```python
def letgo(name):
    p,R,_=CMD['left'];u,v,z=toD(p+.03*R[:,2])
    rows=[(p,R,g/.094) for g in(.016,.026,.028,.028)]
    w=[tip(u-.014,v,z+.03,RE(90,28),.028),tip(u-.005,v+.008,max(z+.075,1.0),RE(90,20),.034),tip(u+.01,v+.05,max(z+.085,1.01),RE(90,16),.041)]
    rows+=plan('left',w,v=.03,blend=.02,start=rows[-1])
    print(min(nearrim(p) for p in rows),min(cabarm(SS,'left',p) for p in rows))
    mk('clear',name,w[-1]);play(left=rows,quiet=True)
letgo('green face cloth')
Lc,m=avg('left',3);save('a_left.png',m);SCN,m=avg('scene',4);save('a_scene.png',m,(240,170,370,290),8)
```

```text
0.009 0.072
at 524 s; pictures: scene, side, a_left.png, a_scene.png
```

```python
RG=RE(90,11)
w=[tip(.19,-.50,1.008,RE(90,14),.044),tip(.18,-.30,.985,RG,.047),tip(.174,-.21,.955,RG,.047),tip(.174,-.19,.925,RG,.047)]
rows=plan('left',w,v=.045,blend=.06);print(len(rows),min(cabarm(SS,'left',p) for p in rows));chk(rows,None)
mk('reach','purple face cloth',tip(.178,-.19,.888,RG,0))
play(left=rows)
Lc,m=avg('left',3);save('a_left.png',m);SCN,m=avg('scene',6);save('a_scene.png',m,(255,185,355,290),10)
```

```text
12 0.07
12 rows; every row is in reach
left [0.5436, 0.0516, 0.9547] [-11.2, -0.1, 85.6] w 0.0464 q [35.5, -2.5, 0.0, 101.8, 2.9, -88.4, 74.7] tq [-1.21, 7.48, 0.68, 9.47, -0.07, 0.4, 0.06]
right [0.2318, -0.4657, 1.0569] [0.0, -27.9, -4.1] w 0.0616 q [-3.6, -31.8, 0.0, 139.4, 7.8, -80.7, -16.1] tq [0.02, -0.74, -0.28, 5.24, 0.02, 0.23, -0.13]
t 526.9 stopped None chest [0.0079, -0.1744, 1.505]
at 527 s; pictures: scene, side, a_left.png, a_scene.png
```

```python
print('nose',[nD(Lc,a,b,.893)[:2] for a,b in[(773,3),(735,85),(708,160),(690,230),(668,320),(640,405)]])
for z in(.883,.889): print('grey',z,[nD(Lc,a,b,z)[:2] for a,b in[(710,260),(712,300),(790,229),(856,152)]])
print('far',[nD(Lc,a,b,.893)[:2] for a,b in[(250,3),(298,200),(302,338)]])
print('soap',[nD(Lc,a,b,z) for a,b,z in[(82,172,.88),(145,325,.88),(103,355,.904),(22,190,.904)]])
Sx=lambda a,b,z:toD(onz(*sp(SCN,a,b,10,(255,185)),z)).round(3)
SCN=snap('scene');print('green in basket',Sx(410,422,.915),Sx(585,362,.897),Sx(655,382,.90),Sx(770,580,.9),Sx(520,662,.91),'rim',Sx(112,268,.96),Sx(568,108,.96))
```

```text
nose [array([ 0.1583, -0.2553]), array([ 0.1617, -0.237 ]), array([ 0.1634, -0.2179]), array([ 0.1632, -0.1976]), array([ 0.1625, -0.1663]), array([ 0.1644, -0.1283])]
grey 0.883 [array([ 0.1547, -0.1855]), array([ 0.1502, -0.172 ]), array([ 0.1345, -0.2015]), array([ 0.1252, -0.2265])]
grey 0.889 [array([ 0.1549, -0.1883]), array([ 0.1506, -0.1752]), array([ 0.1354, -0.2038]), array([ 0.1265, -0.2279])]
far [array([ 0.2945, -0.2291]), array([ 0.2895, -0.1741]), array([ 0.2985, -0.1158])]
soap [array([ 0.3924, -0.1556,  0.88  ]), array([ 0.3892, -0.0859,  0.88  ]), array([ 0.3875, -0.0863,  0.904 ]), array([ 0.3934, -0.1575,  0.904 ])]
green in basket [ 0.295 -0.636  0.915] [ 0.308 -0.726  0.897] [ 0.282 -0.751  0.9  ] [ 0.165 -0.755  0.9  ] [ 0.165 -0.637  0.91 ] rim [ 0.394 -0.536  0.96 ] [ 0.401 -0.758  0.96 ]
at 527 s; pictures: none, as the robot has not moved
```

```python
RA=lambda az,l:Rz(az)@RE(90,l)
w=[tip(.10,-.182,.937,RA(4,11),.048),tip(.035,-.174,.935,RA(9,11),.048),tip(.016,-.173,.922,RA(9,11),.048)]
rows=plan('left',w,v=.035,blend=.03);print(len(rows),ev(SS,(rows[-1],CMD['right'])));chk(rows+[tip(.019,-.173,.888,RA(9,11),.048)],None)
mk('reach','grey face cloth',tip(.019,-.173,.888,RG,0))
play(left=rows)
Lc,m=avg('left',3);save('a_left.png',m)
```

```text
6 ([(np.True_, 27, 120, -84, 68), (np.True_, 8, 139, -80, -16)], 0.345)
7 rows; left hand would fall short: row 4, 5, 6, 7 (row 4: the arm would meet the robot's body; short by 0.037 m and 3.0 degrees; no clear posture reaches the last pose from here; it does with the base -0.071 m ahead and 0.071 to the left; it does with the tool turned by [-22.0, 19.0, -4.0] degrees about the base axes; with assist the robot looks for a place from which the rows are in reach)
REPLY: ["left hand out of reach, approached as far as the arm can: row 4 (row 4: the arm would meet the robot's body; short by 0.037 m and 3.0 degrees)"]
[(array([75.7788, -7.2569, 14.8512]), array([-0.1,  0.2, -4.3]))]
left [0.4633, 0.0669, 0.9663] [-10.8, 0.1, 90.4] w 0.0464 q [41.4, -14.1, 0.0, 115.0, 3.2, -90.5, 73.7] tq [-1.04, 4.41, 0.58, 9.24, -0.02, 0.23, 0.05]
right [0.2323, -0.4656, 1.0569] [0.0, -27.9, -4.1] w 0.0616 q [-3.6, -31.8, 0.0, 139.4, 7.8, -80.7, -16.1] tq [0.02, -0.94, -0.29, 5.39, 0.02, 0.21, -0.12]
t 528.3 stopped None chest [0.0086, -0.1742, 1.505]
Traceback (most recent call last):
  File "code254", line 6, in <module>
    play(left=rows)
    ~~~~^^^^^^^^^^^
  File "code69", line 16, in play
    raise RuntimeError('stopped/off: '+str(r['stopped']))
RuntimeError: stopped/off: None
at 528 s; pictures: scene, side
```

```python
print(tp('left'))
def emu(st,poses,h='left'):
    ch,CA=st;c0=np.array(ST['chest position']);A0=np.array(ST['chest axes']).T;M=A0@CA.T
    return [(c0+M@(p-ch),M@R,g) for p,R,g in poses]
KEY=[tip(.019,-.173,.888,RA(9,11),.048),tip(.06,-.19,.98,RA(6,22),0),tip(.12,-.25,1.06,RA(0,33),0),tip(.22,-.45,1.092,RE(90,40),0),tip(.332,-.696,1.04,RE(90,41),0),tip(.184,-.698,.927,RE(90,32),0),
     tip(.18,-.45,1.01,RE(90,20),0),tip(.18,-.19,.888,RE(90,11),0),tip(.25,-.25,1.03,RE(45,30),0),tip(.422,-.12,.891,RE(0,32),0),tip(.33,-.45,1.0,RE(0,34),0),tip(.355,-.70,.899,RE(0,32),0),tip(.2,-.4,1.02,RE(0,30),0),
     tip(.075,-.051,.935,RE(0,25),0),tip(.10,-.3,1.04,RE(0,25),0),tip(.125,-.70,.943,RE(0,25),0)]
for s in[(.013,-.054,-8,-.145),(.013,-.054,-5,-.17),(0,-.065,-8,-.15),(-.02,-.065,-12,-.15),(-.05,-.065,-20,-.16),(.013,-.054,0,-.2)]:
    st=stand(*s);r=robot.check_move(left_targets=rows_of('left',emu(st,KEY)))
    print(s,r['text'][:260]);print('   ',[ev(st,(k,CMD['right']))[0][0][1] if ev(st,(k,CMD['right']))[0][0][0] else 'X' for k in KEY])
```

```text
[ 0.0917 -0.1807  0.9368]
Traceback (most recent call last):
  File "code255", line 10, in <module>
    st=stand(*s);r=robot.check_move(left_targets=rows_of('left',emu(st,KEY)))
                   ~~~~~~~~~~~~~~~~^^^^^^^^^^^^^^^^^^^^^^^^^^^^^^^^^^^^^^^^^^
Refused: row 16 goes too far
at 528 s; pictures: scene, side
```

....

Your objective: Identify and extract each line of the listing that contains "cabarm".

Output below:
    print(min(nearrim(p) for p in rows),min(cabarm(SS,'left',p) for p in rows))
rows=plan('left',w,v=.045,blend=.06);print(len(rows),min(cabarm(SS,'left',p) for p in rows));chk(rows,None)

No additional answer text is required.